Now to many of us members of the “bloody knuckle society” that just sounds like a nonsensical concoction of verbal mumbo jumbo that we have no interest of hearing. Besides, nowhere in the definition is the term hot rodder found, but Carey Deckard, owner of this seemingly stealthy ’70 Chevelle, is far from your average corporate “bean counter.” With that said, he can’t help that the CPA in him takes over and looks at his small stable of muscle (’67 Camaro, ’67 GTO, ’36 five-window coupe, and ’72 LS-powered Chevelle) as potential “returns on investments.”
“I just sold an all-original, 70,000-mile ’65 Chevelle 300 post car because I had a big-block Chevy and nitrous system sitting in the corner of my garage, and I hated the thought of putting that stuff on such a nice survivor,” Carey admits. “I had to let it go to protect me from myself.”
Two weeks later Carey got a call from a friend (now a good friend) about a garage-kept ’70 Chevelle with 44,000 miles on it. It’s one of those unbelievable stories you hear about that happens to a random lucky guy who’s in just the right place at just the right time. It’s a familiar tale … some little old lady owns a classic car, she quit driving it 10 years ago, no longer has use for it, and sells it for very low money. “To top it off, the price on the already-too-good-to-be-true survivor was dropped $500 because the service station couldn’t get it to fire up,” Carey says. “The car was more original and in much better condition than I had expected. It came with the dealer key chain on the original keys, dealer plastic trash bag hanging on the lighter, original tissue dispenser under the dash, and it even included a yardstick that had the dealer’s name on it resting on the package tray.
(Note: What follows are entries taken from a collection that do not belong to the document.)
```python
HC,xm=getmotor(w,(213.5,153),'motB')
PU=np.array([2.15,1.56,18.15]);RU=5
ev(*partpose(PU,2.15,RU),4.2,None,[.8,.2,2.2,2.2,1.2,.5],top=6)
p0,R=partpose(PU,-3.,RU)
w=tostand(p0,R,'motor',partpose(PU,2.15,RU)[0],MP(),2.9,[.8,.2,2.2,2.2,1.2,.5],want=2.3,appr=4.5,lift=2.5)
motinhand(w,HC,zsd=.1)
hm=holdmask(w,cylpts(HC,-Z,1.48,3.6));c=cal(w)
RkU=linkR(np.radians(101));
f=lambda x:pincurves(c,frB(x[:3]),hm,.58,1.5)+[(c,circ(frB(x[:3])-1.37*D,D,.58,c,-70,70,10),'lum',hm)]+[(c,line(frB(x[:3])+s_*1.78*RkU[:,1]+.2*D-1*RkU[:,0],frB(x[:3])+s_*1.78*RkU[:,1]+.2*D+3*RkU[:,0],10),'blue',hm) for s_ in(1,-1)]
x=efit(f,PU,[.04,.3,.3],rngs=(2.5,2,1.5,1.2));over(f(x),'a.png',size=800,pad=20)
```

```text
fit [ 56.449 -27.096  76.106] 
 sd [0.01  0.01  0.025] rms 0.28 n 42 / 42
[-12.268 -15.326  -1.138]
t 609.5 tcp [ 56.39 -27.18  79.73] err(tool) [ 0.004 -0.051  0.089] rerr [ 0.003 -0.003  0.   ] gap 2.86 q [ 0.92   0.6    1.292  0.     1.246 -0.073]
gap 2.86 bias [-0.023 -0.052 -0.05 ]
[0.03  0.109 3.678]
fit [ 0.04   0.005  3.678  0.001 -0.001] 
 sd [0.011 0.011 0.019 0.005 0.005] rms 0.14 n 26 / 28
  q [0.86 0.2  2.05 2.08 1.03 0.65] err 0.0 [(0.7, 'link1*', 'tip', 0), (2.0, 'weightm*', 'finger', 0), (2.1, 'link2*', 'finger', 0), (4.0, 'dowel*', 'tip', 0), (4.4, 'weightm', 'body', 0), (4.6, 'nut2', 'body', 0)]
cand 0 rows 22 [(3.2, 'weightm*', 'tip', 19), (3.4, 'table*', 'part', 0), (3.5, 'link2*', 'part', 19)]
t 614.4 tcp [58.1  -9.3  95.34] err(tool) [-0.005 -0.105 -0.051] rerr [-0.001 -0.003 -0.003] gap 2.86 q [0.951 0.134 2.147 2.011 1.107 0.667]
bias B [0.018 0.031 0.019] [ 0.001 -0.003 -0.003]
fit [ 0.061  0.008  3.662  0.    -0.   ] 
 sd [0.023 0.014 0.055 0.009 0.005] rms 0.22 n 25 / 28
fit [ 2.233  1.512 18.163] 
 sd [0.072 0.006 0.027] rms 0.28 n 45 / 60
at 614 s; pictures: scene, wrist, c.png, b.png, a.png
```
It just doesn’t get much better. It was at that point I begin looking over my shoulder expecting to see a television camera crew followed by Ashton Kutcher showing up to inform me that I’d just been ‘punked.’ ”
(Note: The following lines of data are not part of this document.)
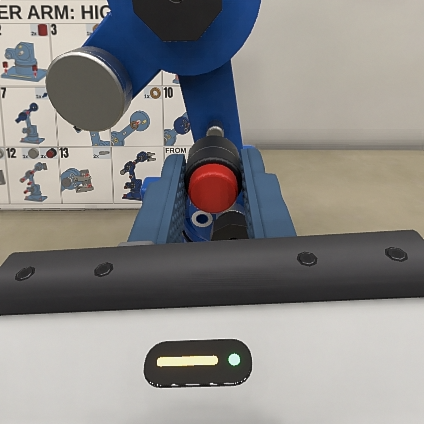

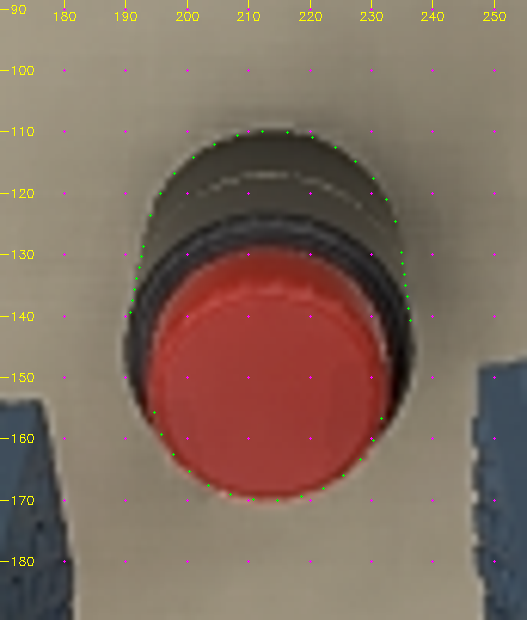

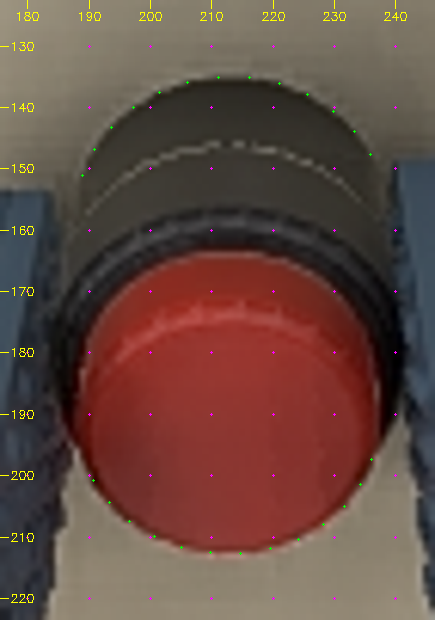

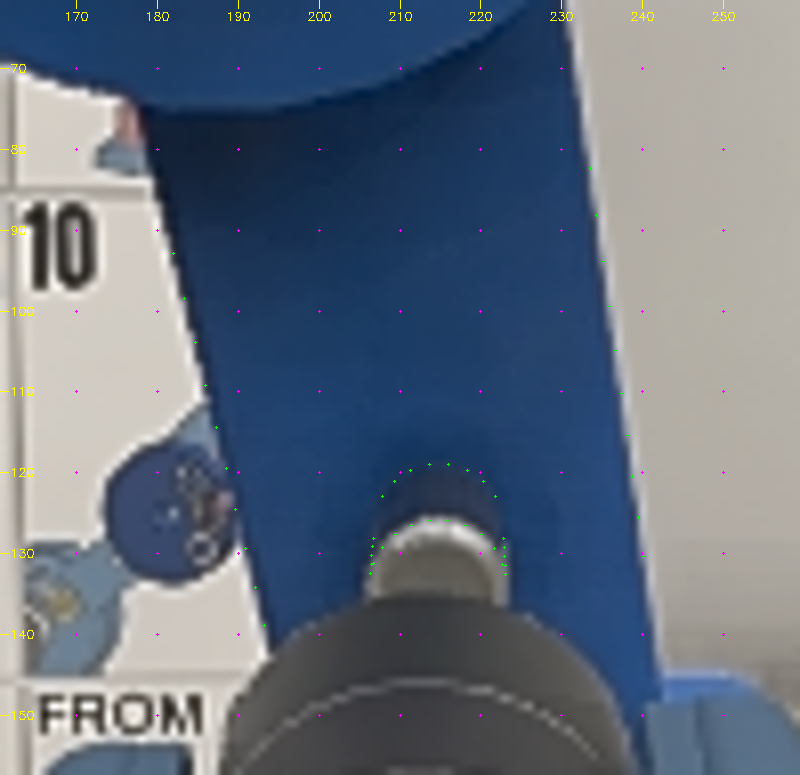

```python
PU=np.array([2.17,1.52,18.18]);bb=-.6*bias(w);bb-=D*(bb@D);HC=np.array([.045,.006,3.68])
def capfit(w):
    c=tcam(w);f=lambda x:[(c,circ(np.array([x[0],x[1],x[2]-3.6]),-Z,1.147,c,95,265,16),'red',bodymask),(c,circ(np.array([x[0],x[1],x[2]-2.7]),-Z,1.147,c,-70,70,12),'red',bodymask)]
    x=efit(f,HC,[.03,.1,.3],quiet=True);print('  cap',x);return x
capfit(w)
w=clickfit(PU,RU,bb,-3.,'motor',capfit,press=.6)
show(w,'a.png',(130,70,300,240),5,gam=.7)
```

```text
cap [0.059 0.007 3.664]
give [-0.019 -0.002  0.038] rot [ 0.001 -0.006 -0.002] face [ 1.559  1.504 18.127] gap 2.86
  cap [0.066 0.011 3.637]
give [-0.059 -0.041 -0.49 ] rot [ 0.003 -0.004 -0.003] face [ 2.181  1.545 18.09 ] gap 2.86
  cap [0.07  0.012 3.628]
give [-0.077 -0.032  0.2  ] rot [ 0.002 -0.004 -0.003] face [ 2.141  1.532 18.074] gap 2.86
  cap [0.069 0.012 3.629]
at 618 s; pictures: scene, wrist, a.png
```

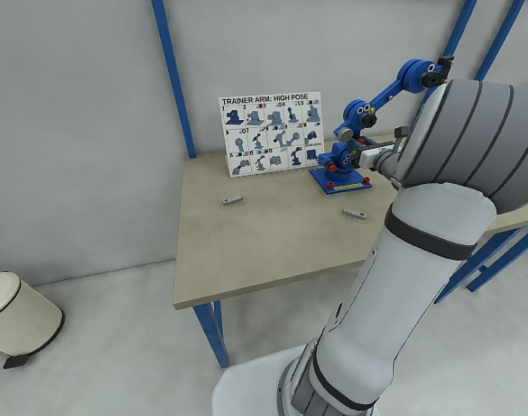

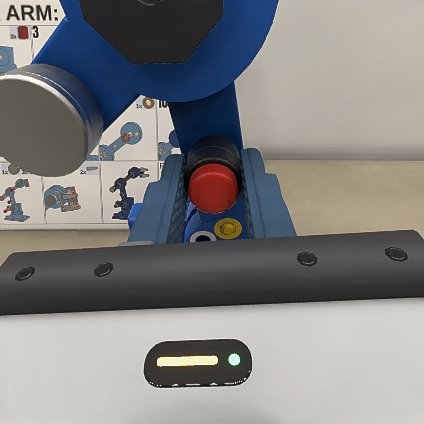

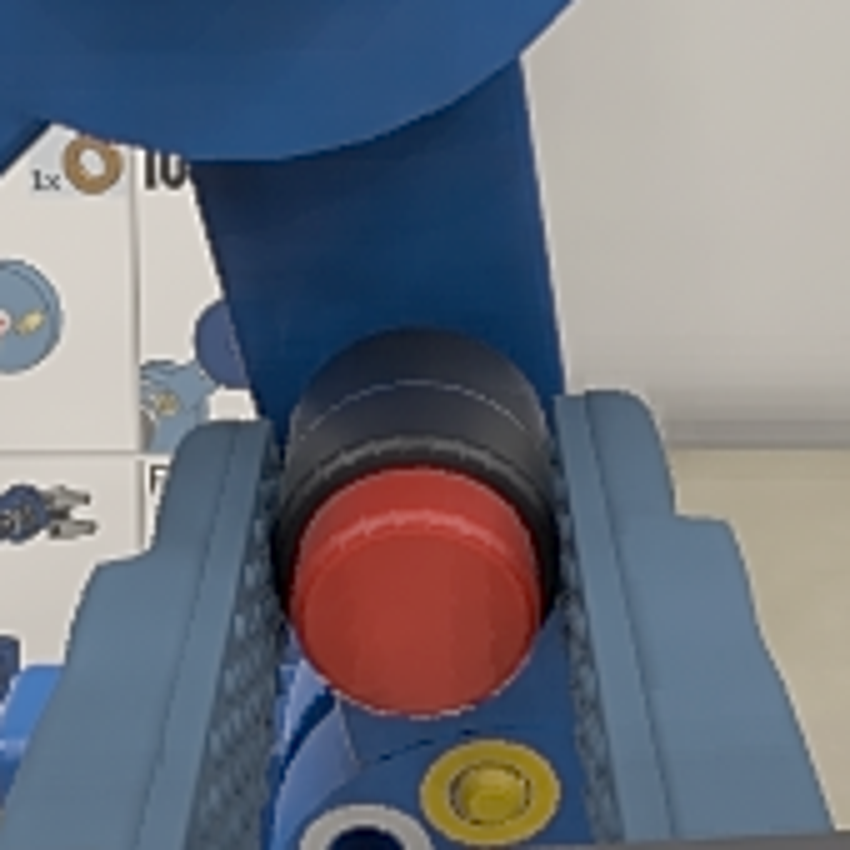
But the ol’ gal wasn’t as far gone as he thought. Carey charged up the battery, primed the carburetor, and got it to fire. A little overhaul on the carb and leaky gaskets were followed up with new belts, brakes, headers, exhaust, and posi unit with 3.73s, and he was off smoking the tires for the next 10 years. “I think I had more burnout miles than regular driving during that time!” Carey exclaims. “I’ve had other restored and supercharged cars in my garage, but this one was the most fun to drive. Maybe it was the accountant in me constantly thinking about the return on my investment as the smoke rolled out of the wheelwells.”
After about 10 years of mayhem and dozens of shredded rear tires, thoughts of air conditioning and an overdrive transmission were now on Carey’s mind. “My best friend and business partner, Ryan Sullivan, bought me a low-mile LS1 and 4L60E for my birthday to put in the Chevelle,” Carey says. “With the LS ready to go in, I was talking to Cary Pangrac at ProCharger about the Chevelle, and he proposed using the Chevelle for R&D on an A-body LSX ProCharger transplant kit. At that point my small project went completely out of control.”
With the frame-off resto now in progress, Carey was firm on keeping the sleeper scene in check. The flat hood, original green paint, bench seat, and column shift were there to stay. Friends and family thought he was crazy for keeping the “granny” bits, but when the car was finished, even the naysayers were swayed to agree that the combination just worked. “I wanted above-average power with new-car driveability. To me, this car came out perfectly on target,” Carey says. “I wondered how people would react to the plain-wrap Malibu sleeper look with extreme horsepower, but hearing so much positive response while out on the 2011 Hot Rod Power Tour, I realized I wasn’t crazy after all.”
As with most builds of this caliber, a support group tends to play a major roll. “I really want to thank my family and friends for all their help and support,” Carey adds, “especially Ryan Sullivan, Cale Kern, Kyle Ray, Greg Rollins, and Cary Pangrac at ProCharger.”
With most folks looking for a fat monetary return on their investments, Carey has no problem watching his money go up in smoke … tire smoke, that is.
By design, the underpinnings of Carey’s Chevelle consists of off-the-shelf GM components. The stock shocks conduct business with the addition of Eaton springs and PST sway bars, which were brought on board to keep body roll in check on those rare occasions when turning is an absolute necessity. With Carey’s Nitto 555 tire-smoking mind-set, he wisely loaded an Eaton posi unit stuffed with 3.73:1 gears into the stock 10-bolt rearend.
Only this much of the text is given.